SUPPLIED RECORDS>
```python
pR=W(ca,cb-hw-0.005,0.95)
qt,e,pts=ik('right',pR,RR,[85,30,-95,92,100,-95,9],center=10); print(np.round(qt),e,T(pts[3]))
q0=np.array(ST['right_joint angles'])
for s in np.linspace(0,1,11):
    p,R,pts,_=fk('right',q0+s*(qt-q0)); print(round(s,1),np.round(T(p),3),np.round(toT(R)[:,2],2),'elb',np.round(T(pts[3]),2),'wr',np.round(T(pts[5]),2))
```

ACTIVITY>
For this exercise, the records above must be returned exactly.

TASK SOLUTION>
```python
pR=W(ca,cb-hw-0.005,0.95)
qt,e,pts=ik('right',pR,RR,[85,30,-95,92,100,-95,9],center=10); print(np.round(qt),e,T(pts[3]))
q0=np.array(ST['right_joint angles'])
for s in np.linspace(0,1,11):
    p,R,pts,_=fk('right',q0+s*(qt-q0)); print(round(s,1),np.round(T(p),3),np.round(toT(R)[:,2],2),'elb',np.round(T(pts[3]),2),'wr',np.round(T(pts[5]),2))
```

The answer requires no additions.